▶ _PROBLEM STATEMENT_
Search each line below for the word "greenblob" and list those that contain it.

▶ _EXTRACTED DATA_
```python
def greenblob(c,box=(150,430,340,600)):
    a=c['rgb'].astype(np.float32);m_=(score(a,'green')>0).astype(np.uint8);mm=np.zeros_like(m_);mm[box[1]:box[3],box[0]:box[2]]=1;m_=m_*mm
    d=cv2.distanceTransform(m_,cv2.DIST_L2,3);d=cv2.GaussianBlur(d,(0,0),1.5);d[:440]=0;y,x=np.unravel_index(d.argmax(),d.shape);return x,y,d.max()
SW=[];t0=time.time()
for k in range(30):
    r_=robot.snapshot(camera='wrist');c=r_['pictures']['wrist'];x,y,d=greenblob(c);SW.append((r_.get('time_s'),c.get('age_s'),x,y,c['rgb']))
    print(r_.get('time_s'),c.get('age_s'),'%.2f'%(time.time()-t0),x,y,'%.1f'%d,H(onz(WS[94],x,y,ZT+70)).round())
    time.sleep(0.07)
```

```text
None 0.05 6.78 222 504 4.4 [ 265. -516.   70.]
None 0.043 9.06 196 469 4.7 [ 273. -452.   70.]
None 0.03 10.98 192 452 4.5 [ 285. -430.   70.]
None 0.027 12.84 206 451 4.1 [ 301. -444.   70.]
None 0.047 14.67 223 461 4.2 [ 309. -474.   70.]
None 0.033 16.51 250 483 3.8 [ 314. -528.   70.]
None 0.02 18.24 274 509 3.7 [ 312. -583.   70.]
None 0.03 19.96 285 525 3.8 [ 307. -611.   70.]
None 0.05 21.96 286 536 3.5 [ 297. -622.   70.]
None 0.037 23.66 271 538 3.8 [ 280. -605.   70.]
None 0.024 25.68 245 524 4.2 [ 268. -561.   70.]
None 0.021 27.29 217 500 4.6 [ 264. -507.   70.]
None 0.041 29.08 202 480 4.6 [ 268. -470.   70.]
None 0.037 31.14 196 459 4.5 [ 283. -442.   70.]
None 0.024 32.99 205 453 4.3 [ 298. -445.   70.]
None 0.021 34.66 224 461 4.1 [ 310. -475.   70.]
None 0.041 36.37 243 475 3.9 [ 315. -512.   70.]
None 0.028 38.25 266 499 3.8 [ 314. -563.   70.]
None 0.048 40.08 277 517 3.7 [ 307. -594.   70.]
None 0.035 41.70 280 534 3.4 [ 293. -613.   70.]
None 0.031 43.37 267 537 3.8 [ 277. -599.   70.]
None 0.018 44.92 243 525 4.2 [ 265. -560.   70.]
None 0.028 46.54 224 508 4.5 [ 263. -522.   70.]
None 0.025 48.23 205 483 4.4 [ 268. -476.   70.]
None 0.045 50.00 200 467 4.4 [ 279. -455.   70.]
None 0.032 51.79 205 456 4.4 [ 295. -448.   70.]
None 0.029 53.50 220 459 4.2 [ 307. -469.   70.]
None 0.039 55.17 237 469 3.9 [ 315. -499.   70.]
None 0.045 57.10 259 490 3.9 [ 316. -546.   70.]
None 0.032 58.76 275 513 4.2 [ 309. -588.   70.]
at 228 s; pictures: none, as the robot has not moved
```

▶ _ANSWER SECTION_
def greenblob(c,box=(150,430,340,600)):
    r_=robot.snapshot(camera='wrist');c=r_['pictures']['wrist'];x,y,d=greenblob(c);SW.append((r_.get('time_s'),c.get('age_s'),x,y,c['rgb']))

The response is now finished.